Eetgewoontes algen kunnen broeikaseffect versterken
Bericht uitgegeven [land] op [publicatiedatum]
In een warmer klimaat gedragen blauwalg-etende goudalgen zich meer als dier en versterken zo het broeikaseffect. Als dier stoten ze namelijk CO2-gas uit in plaats van het vast te leggen. “En dat zal een grote impact hebben, want in allerlei wateren vertoont een meerderheid tot wel negentig procent van alle algen dit gedrag.” Onderzoekster Susanne Wilken van het Nederlands Instituut voor Ecologie (NIOO-KNAW) ontdekte dit tijdens haar promotieonderzoek.
Blauwalg-etende goudalgen hebben een ‘plantaardige’ en een ‘dierlijke’ kant. “Je kunt ook zeggen dat ze van twee walletjes eten,” vullen ecologe Susanne Wilken en haar begeleidster Ellen van Donk aan. Deze goudalgen behoren tot de zogenaamde mixotrofe algen, die eigenschappen bezitten van zowel planten als dieren. Net als planten maken ze gebruik van zonlicht voor hun fotosynthese, maar ze kunnen zich ook voeden met andere organismen (namelijk algen en bacteriën). Ook giftige cyanobacteriën, beter bekend als de beruchte blauwalgen, eten ze zonder problemen op.

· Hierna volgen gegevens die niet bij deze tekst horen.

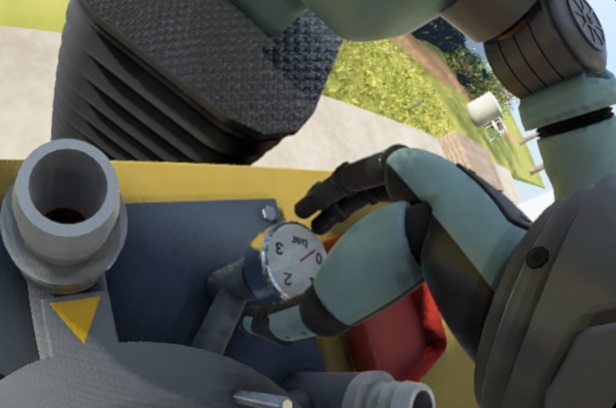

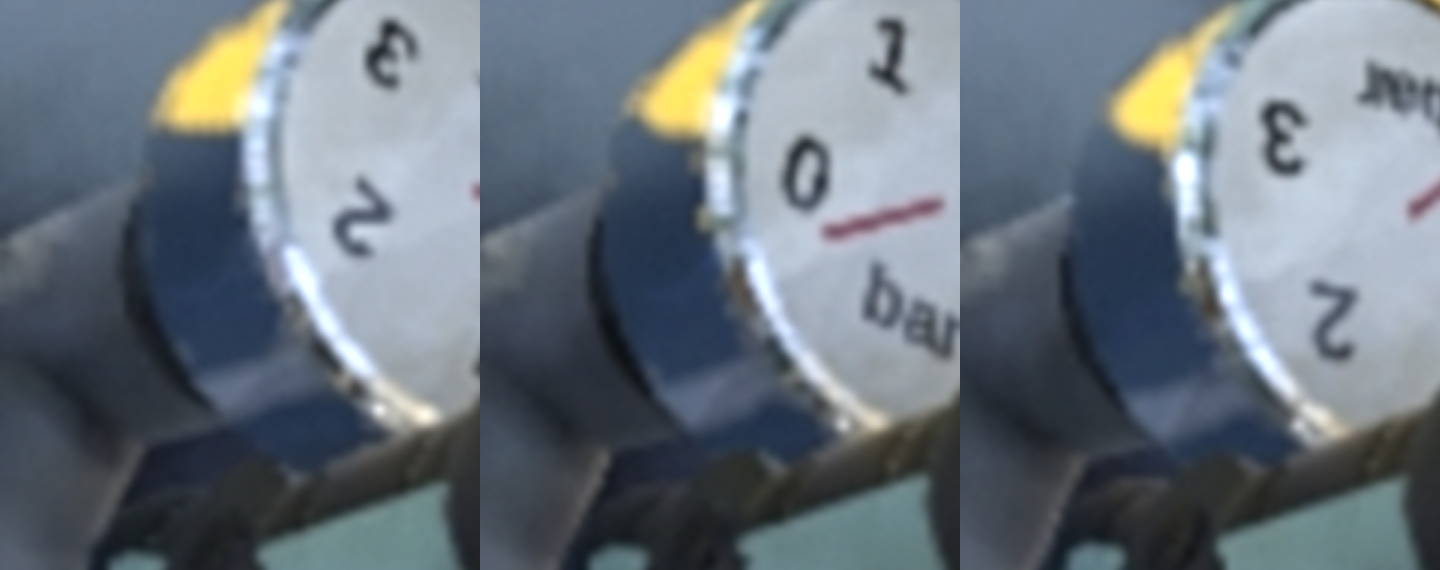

Door Wilkens onderzoek is het inzicht in het leven van een mixotroof gegroeid. Zulke organismen hebben invloed op het hele ecosysteem om hen heen. Eén van de belangrijkste voorspellingen van de onderzoekers is bevestigd. Namelijk dat snelheden van de ‘dierlijke’ processen sterker toenemen met temperatuur dan die van ‘plantaardige’ processen. Als het warmer wordt op aarde, gaan ze dus meer als dieren leven. Als gevolg gaat er meer CO2 de lucht in, wat als broeikasgas de temperatuur nog verder laat stijgen. Zie daar een vicieuze cirkel.

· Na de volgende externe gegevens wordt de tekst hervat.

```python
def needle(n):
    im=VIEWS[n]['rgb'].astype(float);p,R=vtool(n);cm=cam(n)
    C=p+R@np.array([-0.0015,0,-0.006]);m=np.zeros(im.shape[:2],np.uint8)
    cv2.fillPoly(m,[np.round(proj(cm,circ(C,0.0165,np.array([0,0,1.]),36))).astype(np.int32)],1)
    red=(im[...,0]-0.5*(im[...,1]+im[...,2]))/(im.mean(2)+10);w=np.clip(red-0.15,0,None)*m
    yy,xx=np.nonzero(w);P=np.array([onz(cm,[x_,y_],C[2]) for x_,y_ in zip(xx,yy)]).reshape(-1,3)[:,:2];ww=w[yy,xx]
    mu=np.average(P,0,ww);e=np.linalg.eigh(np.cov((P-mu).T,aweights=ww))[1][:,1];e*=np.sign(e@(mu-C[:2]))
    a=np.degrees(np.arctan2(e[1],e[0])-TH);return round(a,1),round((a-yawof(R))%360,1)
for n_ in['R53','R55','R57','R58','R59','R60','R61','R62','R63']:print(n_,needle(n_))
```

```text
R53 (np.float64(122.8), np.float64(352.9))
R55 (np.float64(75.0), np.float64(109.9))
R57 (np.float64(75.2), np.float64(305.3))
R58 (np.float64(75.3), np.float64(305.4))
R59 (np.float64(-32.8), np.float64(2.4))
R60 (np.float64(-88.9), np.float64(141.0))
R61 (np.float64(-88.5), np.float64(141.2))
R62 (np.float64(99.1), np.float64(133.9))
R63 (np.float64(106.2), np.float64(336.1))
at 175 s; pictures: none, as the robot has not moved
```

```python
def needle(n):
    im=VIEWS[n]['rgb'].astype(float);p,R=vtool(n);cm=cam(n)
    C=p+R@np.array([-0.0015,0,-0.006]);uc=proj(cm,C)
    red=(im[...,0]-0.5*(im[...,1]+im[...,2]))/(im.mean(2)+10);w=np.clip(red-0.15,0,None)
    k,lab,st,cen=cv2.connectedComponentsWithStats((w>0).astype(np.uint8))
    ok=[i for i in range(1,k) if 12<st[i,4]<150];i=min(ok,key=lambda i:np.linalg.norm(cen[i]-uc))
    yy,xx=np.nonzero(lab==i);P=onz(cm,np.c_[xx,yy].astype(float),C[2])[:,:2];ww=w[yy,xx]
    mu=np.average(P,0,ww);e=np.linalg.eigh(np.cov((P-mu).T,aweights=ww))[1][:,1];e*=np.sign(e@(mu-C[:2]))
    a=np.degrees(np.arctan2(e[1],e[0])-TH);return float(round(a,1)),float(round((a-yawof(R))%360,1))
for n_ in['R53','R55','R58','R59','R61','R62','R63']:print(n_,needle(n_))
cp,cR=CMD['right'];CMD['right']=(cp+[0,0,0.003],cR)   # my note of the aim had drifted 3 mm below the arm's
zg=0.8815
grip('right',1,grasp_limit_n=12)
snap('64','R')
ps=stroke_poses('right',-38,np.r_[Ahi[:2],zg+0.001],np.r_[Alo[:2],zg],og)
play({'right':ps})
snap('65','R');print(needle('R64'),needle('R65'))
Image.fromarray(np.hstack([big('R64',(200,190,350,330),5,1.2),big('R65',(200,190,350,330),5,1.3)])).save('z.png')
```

Een niet onbelangrijke cirkel. Want in allerlei ecosystemen, van Scandinavische meren tot oceanen en voedselarme wateren, is al vastgesteld dat een groot deel van de algensoorten mixotroof is. Met aandelen tot negentig procent kan een verschuiving in hun ‘eetgewoontes’ door een opwarmend klimaat grote gevolgen hebben.

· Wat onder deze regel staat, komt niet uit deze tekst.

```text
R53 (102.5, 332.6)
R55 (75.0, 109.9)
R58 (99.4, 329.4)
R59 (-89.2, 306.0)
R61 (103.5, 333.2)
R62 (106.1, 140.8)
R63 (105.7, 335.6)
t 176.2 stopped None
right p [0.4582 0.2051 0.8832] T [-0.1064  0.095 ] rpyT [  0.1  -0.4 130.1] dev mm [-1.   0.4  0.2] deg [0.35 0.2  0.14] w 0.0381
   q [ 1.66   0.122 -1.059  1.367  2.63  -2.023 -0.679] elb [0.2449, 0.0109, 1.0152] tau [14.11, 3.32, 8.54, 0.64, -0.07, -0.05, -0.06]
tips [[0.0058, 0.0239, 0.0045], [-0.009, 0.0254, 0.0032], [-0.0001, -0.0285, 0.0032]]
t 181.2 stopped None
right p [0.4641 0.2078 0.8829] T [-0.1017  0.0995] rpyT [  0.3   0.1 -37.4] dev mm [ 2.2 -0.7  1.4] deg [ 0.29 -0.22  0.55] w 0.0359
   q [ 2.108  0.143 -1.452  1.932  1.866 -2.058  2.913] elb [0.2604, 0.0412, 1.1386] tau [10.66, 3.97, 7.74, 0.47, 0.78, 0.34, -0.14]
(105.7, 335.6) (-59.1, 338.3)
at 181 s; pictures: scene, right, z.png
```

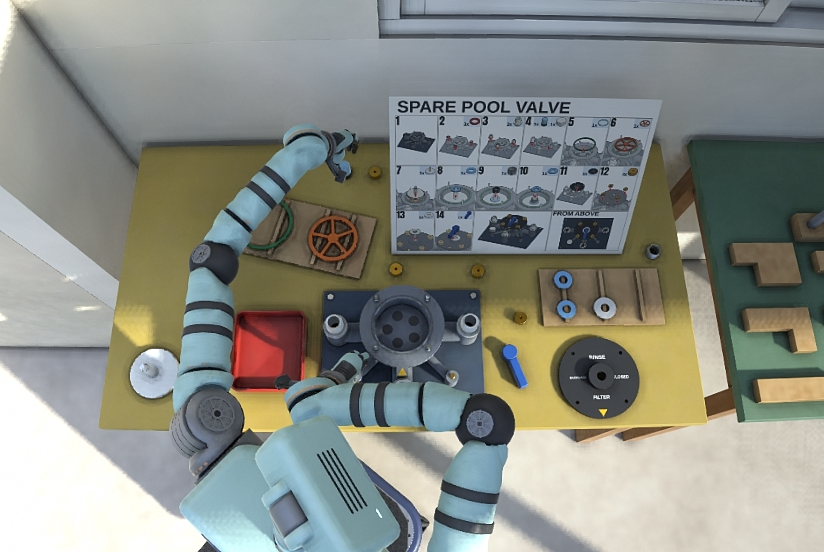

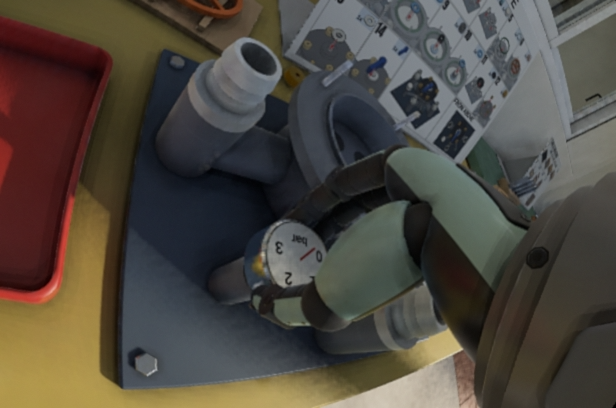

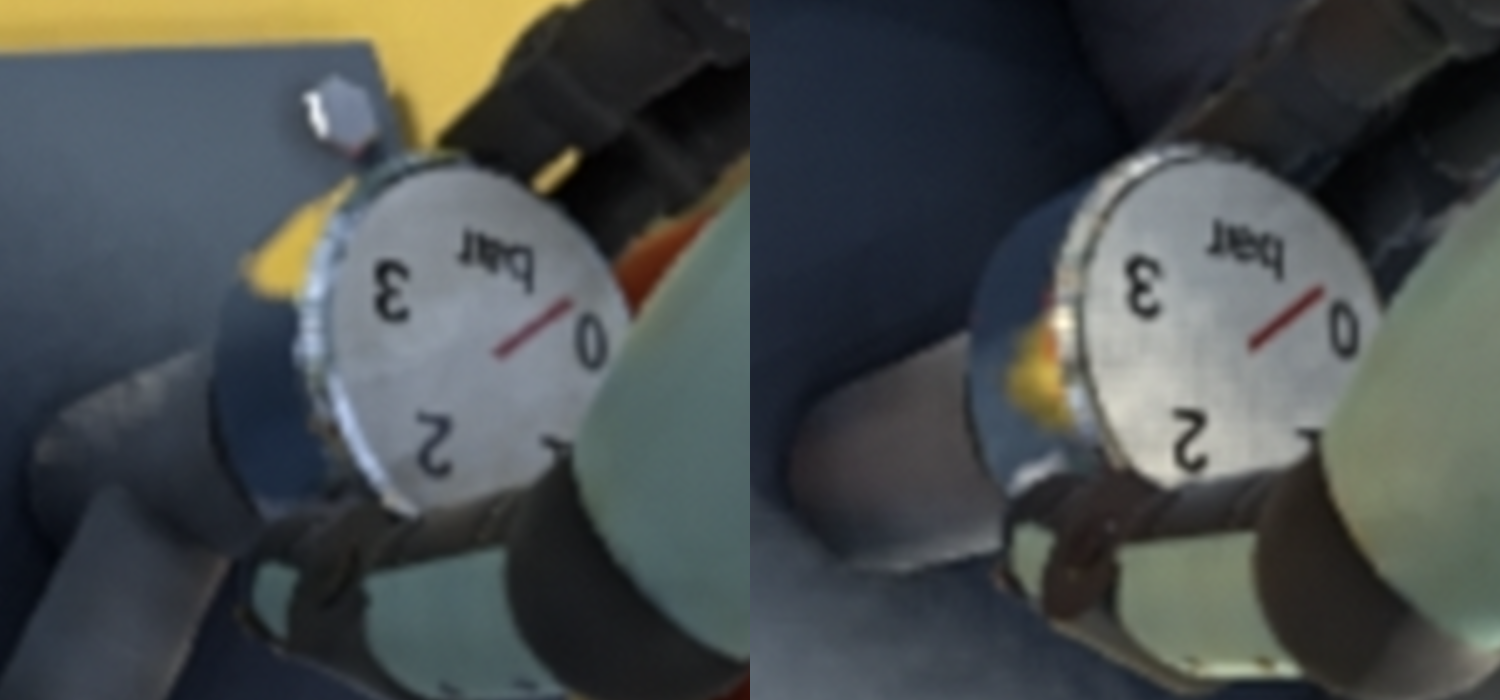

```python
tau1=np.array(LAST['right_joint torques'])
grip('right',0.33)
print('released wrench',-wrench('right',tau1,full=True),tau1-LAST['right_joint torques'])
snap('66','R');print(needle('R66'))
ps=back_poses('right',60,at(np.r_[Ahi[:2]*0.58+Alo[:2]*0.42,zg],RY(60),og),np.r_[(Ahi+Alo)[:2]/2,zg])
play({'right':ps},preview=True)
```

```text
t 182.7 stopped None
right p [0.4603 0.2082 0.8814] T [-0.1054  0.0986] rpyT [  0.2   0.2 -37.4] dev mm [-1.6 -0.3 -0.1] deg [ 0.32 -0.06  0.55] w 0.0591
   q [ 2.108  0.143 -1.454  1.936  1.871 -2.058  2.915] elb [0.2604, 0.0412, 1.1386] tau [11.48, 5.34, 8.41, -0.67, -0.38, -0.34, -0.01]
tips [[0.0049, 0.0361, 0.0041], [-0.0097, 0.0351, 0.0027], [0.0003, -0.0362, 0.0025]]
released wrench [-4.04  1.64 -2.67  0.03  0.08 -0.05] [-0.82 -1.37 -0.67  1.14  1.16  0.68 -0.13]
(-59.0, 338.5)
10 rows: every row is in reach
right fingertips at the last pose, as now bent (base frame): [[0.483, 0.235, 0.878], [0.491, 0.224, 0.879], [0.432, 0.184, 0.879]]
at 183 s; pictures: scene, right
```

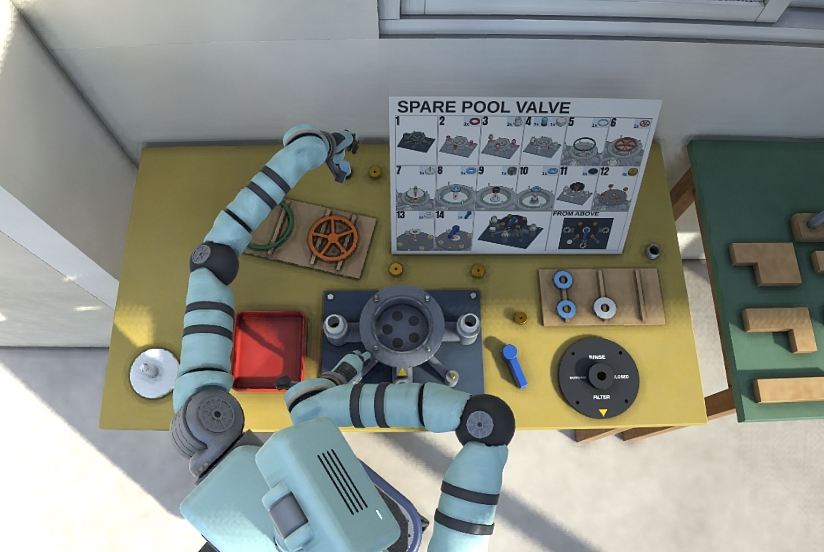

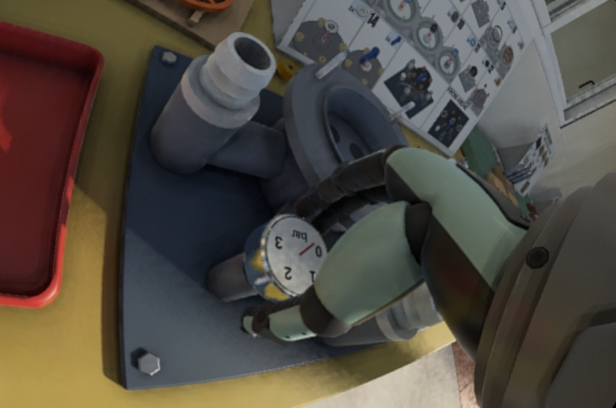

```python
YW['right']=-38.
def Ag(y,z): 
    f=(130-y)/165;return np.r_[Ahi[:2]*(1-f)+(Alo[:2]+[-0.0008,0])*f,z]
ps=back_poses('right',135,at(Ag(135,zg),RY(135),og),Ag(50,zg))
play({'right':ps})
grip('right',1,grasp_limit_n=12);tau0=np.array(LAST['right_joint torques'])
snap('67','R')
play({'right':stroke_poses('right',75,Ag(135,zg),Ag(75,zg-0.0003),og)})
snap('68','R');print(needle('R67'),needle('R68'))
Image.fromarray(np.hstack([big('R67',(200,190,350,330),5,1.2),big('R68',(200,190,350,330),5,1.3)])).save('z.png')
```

De eetgewoontes van goudalgen hebben nog een andere interessante kant. Giftige blauwalgen zijn een welbekend maar ongewenst verschijnsel in de warme zomermaanden. In 2009 ontdekten onderzoekers van het NIOO bij toeval dat in een ‘proefmeer’ in hun lab blauwalgen verdwenen. Een goudalg luisterend naar de naam Ochromonas bleek de giftige blauwalgen (Microcystis) te verorberen en het gif compleet af te breken. De interesse was meteen gewekt.
De goudalg is eigenlijk een ‘roofdier’ dat zijn concurrent opeet: hij concurreert namelijk ook met zijn prooien om voedingsstoffen. Met experimenten konden de ecologen aantonen dat die combinatie zulke ‘roofdieren’ in staat stelt hun prooi veel sterker te onderdrukken. Maar tegen de voorspellingen in – “Daarom moet je zoiets altijd onderzoeken voordat je het meteen gaat toepassen,” aldus Van Donk – groeide in voedselrijk water juist de blauwalg beter dan de goudalg. De meest waarschijnlijke verklaring is dat de goudalgen elkaar teveel dwars zitten als er veel van zijn.
Hoewel de goudalg in laboratoriumexperimenten giftige blauwalgen krachtig kan onderdrukken, lijkt het onwaarschijnlijk dat hij hun groei in natuurlijke wateren volledig kan controleren. Vooral in voedselrijke gebieden. Een praktische hulp voor blauwalgbestrijding lijkt de goudalg dus niet zomaar overal te kunnen bieden, maar in bijvoorbeeld de veel voedselarmere meren van Scandinavië kunnen blauwalgen wellicht wel tijdig opgeruimd worden.